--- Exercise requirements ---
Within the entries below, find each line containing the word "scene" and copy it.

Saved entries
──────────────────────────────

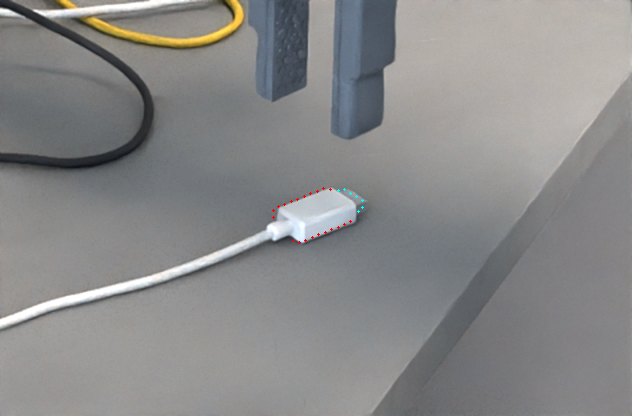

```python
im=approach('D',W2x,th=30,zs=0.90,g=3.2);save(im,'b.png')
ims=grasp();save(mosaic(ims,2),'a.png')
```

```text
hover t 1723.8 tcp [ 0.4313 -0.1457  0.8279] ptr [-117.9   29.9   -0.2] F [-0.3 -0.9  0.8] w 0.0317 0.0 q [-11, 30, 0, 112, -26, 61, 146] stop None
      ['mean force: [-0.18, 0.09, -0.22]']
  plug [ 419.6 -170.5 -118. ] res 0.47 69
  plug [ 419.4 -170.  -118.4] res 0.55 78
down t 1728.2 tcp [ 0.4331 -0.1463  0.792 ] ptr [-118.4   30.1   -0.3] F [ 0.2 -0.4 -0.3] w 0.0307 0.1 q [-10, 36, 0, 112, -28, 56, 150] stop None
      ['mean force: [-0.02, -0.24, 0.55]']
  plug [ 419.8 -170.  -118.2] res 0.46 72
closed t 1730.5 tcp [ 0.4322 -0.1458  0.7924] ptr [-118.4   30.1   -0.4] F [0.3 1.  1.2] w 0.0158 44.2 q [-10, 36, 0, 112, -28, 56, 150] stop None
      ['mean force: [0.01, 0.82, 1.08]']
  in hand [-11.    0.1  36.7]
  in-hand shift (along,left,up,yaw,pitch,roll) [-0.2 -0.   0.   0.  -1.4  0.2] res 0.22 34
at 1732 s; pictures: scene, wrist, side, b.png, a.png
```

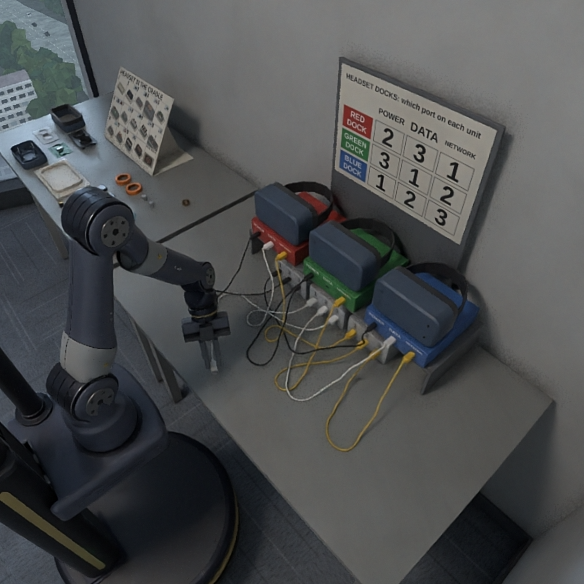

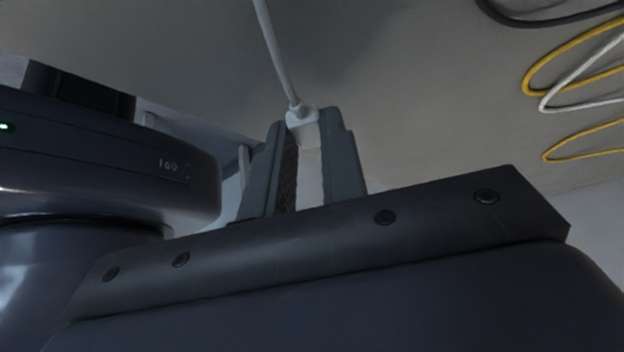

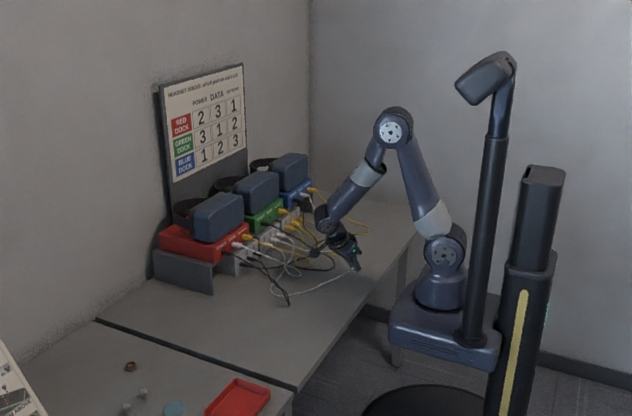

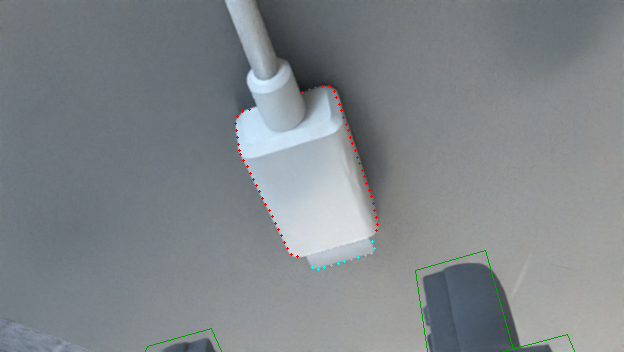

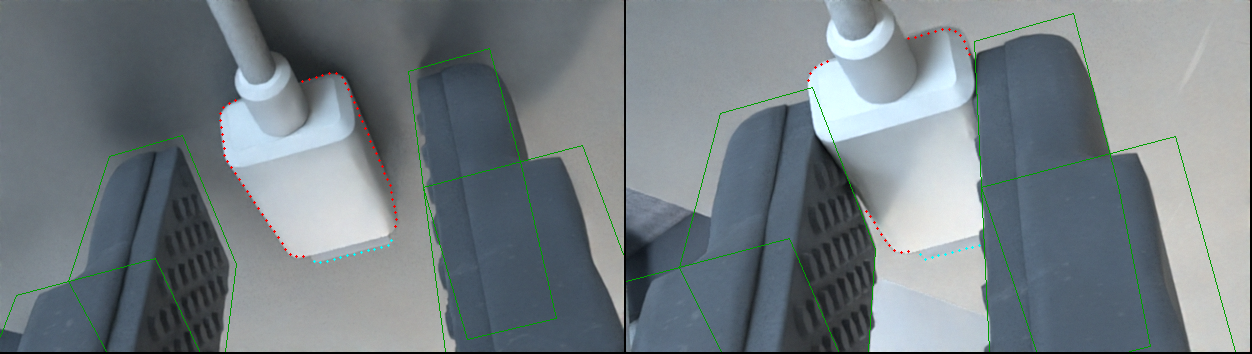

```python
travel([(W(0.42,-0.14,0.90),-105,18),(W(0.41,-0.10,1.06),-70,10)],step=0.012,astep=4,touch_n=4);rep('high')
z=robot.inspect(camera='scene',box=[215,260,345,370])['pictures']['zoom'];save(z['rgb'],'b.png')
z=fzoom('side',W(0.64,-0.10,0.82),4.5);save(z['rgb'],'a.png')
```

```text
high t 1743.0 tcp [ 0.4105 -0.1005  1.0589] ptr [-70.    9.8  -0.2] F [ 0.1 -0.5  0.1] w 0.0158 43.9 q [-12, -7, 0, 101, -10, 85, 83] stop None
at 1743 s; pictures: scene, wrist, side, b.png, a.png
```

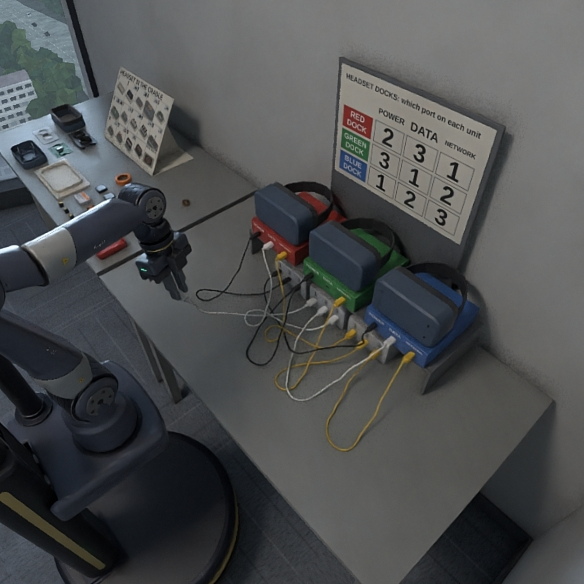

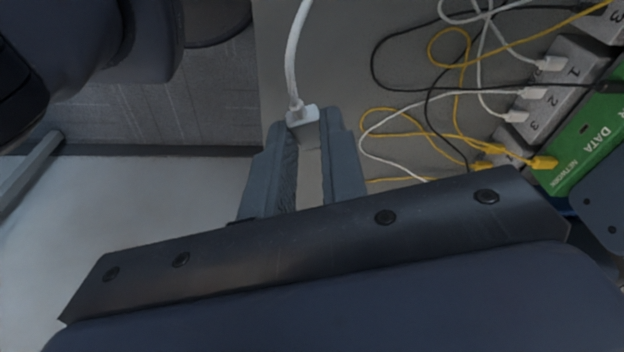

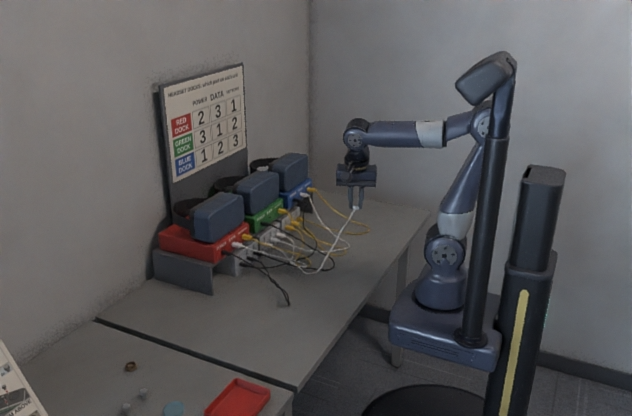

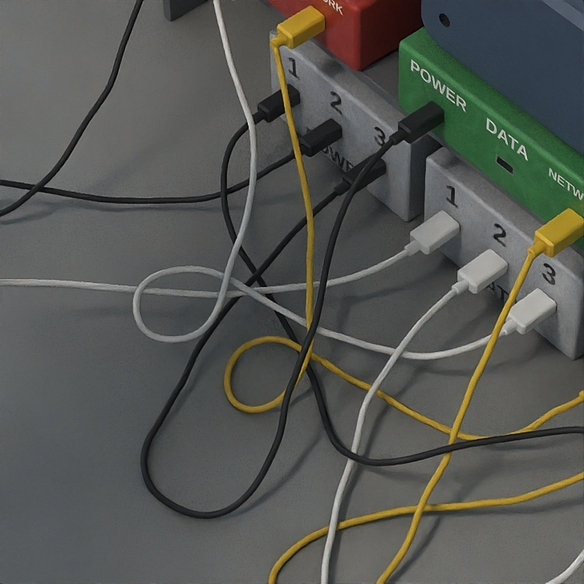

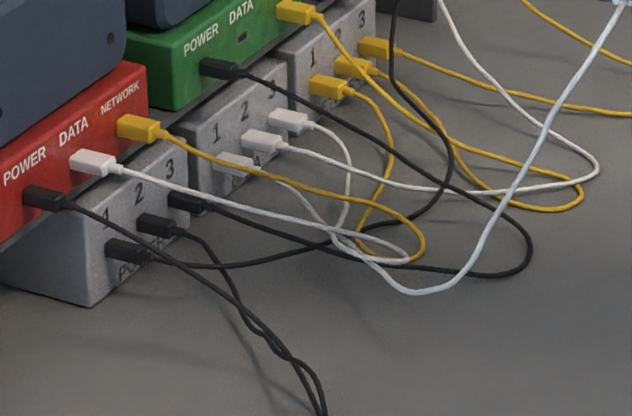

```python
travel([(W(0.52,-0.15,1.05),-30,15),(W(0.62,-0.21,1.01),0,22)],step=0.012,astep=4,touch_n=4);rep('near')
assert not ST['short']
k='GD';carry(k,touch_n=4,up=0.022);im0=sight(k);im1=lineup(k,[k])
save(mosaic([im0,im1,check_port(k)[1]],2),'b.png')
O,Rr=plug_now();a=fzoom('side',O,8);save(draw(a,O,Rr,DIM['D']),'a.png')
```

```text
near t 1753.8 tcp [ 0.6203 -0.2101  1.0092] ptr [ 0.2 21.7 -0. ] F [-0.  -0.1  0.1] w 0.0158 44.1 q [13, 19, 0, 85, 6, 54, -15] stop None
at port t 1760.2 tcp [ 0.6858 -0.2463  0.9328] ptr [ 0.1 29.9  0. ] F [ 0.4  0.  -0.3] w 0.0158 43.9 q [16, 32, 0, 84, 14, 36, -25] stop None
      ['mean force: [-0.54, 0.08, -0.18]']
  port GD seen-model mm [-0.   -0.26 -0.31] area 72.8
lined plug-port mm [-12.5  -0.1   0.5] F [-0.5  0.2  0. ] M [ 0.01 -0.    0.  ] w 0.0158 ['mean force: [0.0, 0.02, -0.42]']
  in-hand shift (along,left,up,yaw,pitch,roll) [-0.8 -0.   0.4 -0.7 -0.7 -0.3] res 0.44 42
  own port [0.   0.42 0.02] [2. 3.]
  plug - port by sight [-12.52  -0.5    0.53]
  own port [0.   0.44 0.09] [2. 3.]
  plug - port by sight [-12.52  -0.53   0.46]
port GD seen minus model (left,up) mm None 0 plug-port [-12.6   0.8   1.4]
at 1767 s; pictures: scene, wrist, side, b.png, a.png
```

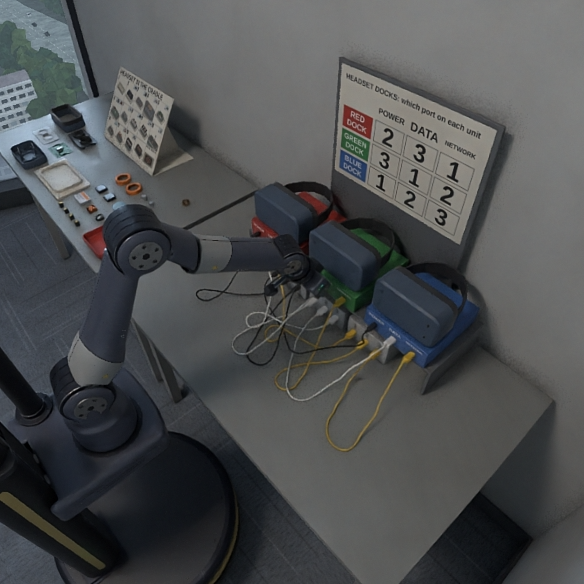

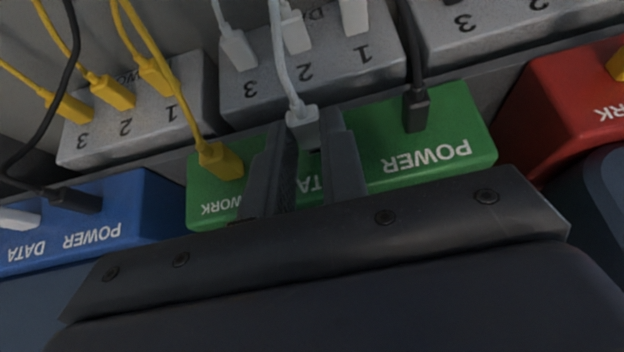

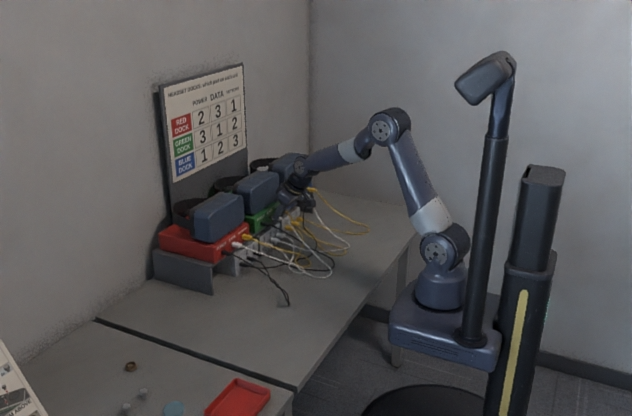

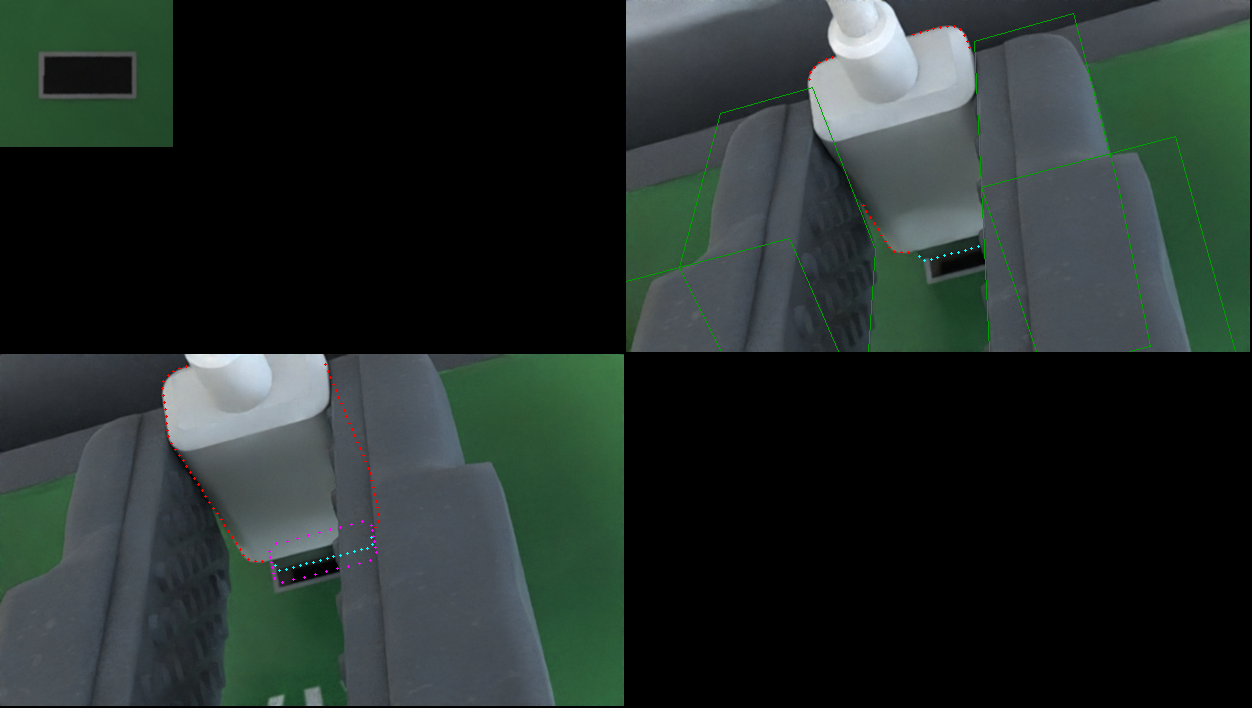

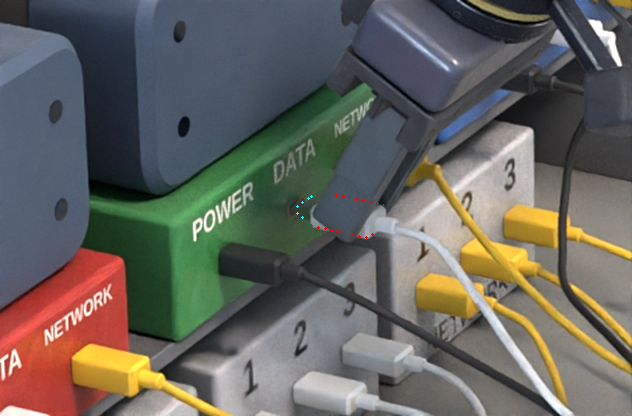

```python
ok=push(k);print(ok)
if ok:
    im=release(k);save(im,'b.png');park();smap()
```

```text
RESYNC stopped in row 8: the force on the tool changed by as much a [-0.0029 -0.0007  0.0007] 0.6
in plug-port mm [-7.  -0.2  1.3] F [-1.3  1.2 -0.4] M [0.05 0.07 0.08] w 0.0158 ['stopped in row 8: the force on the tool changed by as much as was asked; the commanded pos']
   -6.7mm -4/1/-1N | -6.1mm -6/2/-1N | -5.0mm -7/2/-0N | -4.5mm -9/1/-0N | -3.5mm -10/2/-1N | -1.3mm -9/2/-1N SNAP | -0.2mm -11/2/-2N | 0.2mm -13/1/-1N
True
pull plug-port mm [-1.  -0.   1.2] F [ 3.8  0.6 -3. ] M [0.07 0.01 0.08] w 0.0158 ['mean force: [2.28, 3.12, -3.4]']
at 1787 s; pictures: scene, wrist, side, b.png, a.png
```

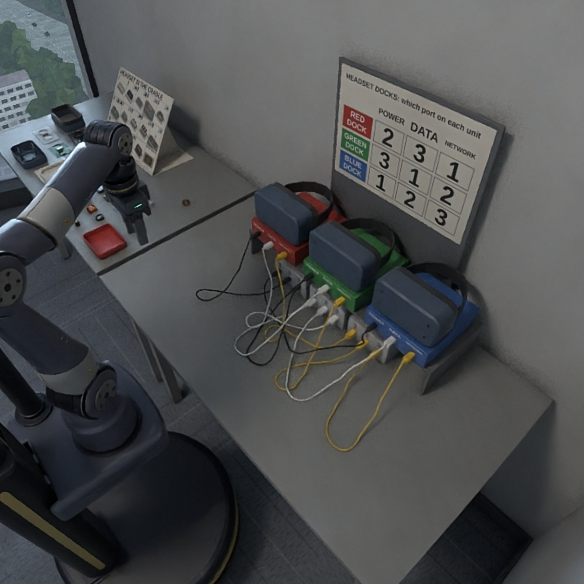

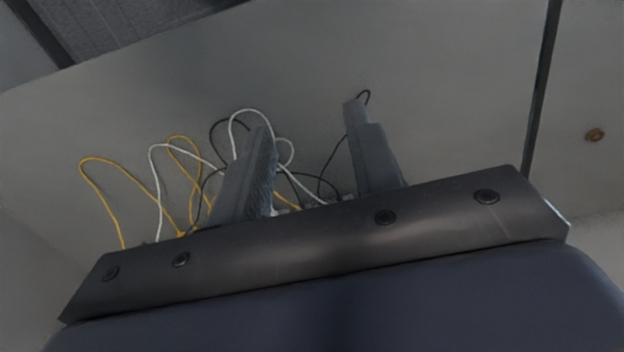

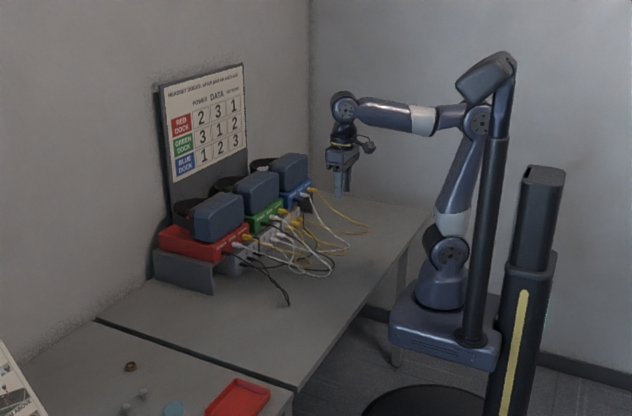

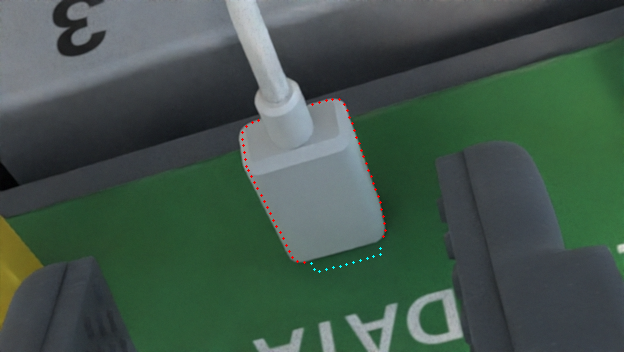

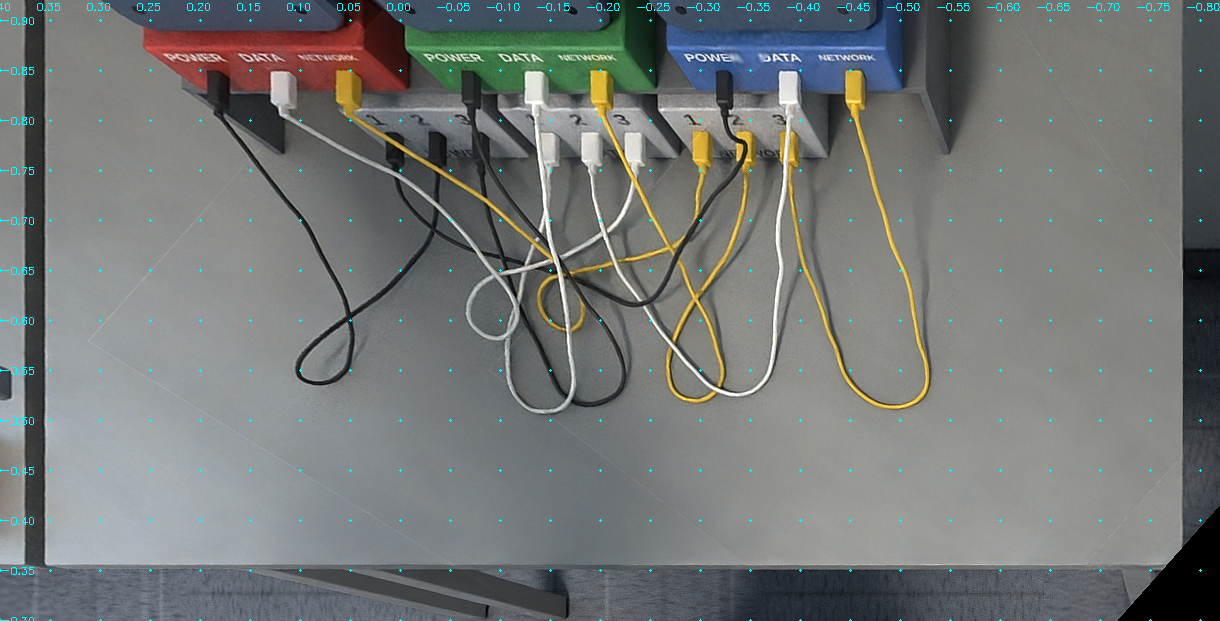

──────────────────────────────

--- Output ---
at 1732 s; pictures: scene, wrist, side, b.png, a.png
z=robot.inspect(camera='scene',box=[215,260,345,370])['pictures']['zoom'];save(z['rgb'],'b.png')
at 1743 s; pictures: scene, wrist, side, b.png, a.png
at 1767 s; pictures: scene, wrist, side, b.png, a.png
at 1787 s; pictures: scene, wrist, side, b.png, a.png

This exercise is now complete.